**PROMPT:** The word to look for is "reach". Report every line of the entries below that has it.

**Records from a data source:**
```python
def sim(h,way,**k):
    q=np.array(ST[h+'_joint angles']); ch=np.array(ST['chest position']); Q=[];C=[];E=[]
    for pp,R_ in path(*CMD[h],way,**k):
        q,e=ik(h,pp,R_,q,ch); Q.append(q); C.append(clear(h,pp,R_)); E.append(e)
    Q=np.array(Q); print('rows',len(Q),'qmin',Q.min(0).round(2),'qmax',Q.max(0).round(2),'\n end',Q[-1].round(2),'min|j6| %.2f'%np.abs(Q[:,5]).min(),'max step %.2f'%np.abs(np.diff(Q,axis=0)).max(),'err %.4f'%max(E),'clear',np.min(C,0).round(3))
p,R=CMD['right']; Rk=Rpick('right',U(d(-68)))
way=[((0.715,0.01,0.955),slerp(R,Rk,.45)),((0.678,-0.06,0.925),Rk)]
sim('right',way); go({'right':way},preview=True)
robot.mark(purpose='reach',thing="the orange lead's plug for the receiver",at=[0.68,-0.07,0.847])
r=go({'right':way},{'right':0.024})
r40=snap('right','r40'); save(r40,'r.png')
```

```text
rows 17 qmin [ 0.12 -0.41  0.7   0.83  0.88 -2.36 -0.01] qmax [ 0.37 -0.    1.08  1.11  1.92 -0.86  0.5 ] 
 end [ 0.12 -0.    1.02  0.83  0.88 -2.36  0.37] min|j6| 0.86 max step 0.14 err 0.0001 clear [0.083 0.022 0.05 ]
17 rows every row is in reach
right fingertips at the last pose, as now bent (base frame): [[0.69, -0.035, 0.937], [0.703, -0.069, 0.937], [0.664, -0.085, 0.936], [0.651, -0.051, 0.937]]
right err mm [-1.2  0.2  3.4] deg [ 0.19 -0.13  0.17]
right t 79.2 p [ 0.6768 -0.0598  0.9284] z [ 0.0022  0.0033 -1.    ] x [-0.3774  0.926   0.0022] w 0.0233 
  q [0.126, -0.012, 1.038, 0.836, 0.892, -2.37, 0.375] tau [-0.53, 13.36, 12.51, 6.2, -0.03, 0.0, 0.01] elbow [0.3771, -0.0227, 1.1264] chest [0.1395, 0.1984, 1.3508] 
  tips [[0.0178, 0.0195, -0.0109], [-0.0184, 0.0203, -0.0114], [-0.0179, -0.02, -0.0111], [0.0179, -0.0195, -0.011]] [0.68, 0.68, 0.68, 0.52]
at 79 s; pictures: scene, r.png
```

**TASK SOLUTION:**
robot.mark(purpose='reach',thing="the orange lead's plug for the receiver",at=[0.68,-0.07,0.847])
17 rows every row is in reach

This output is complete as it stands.